Seri Belajar Filsafat Pancasila (5)

0 Komentar

Supomo juga menguraikan beberapa isu terkait hubungan negara dengan agama, cara pembentukan pemerintah (monarkhi atau republic), pengelolaan ekonomi negara dan peran negara dalam bidang ekonomi. Dalam pandangannya, negara harus terpisah dari kehidupan agama. Supomo juga menegaskan Indonesia bukan Negara Islam. Namun menurut Supomo Negara Indonesia yang dibangun bukan a religiud. Justru moralitas negara yang dibangun harus berdasarkan moralitas agama.
Dalam bidang ekonomi Supomo menganjurkan sistem ekonomi koperasi dijadikan dasar ekonomi negara.

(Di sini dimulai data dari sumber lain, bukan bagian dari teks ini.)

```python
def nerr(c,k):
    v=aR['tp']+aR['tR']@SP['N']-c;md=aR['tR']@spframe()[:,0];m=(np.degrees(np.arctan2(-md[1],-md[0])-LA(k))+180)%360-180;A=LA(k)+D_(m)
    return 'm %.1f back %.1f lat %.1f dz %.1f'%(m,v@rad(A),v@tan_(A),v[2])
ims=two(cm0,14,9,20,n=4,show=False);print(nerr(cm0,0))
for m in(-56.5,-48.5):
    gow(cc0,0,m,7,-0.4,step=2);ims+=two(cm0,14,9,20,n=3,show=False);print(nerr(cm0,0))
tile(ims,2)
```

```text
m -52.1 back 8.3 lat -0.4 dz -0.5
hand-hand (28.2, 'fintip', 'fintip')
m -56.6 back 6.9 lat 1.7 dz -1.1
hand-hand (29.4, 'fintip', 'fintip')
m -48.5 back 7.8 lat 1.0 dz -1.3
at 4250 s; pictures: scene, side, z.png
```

Dasar negara yang digagas Supomo bukan atas dasar agama, melainkan atas dasar persatuan dan berdasarkan alam pikiran kebudayaan Indonesia. Negara yang dicita-citakan Supomo berdasarkan akar budaya Indonesia adalah negara yang pemimpinnya bersatu jiwa dengan rakyat, semangat gotong royong dan kekeluargaan yang meliputi semua golongan, mengedepankan persatuan antara satu golongan dengan golongan yang lain, pemimpin yang mengayomi rakyat, masyarakat yang memiliki keseimbangan lahir dan batin, mengdepankan musyawarah dalam mencari penyelesaian.
Menarik uraian analisis dari Pranarka terkait pidato Supomo ini. Menurut Pranarka, Supomo menguraikan tentang dasar negara pokok-pokok pikiran tentang dasar negara sudah terkandung dalam Pembukaan. Pokok-pokok pikiran tersebut memberi suasana batin terhadap Undang-Undang Dasar Negara RI 1945. Yang menjadi cita-cita luhur bangsa Indonesia.

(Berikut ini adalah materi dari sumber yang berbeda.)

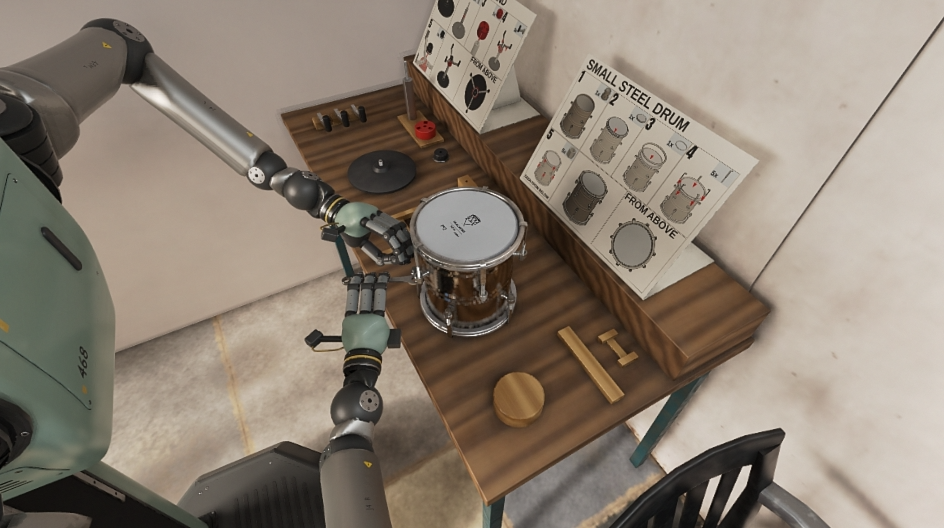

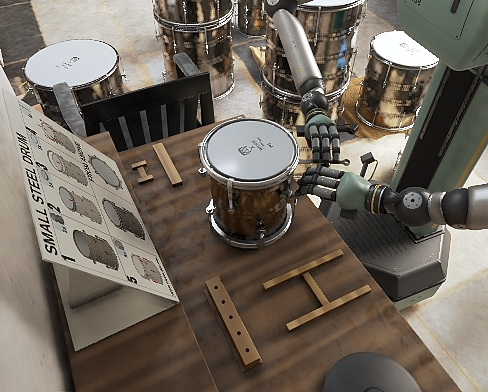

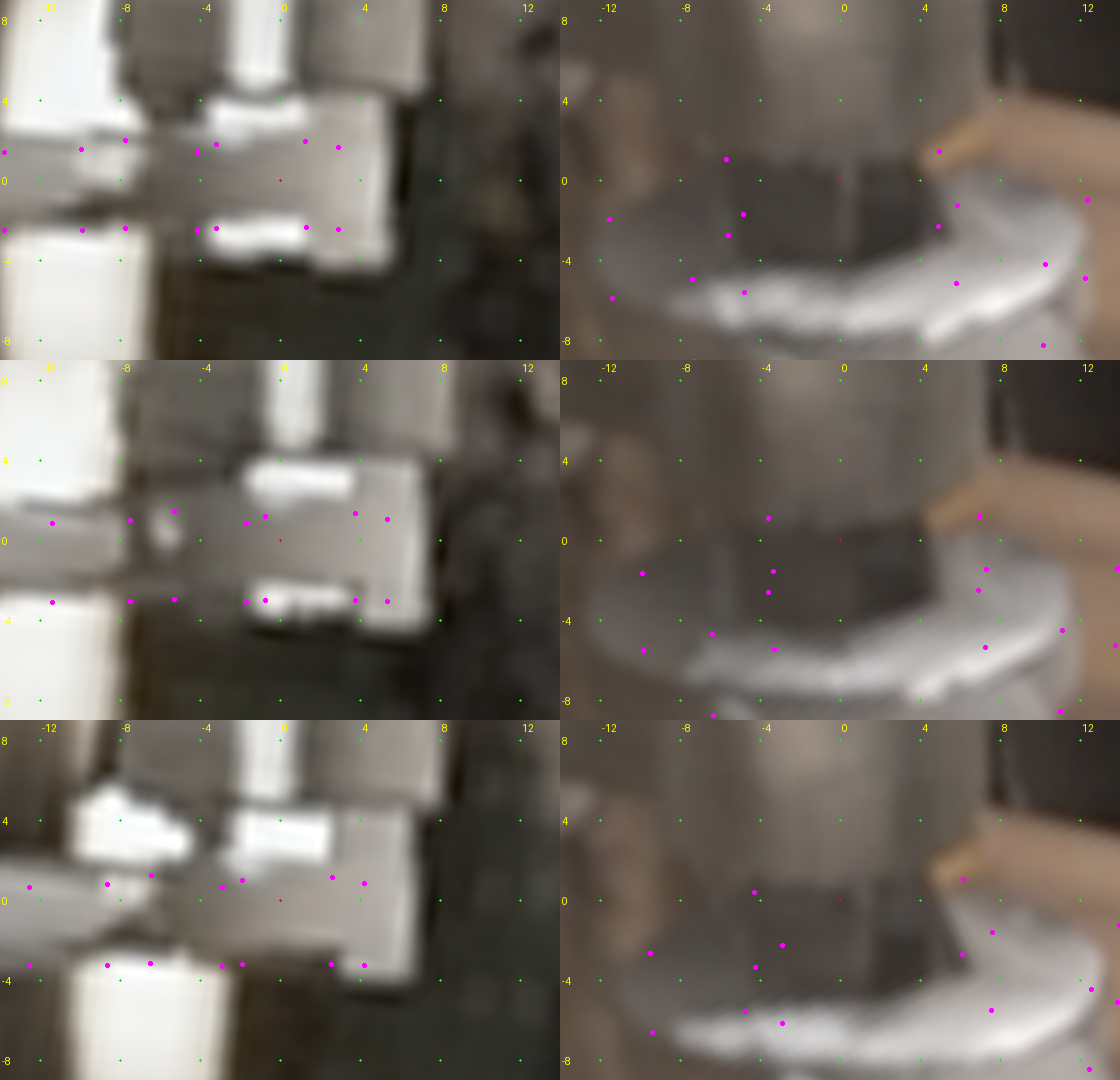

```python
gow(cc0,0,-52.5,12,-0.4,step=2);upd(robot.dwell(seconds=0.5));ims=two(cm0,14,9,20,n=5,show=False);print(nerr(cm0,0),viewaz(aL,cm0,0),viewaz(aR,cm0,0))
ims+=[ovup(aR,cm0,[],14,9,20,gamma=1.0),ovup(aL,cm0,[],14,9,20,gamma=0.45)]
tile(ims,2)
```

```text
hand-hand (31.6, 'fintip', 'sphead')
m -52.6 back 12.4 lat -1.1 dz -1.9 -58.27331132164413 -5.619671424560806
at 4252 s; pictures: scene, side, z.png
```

Salah satu pokok pikiran dalam uraian dasar negara tersebut adalah asas kekeluargaan yang berarti persatuan, melindungi dan meliputi segenap bangsa. Paham kekeluargaan ini mengatasi ideologi golongan atau perseorangan, menghendaki persatuan yang meliputi seluruh bangsa dan rakyat Indonesia. Juga termasuk kekeluargaan dalam arti persaudaraan antar bangsa, kekeluargaan dalam kedaulatan rakyat. Kekeluargaan yang didasarkan kepada Ketuhanan Yang Maha Esa menurut dasar Kemanusiaan Yang Adil dan Beradab. Wallahualam bishawab.Mari kita diskusikan. Afwan Salam Kang Marbawi.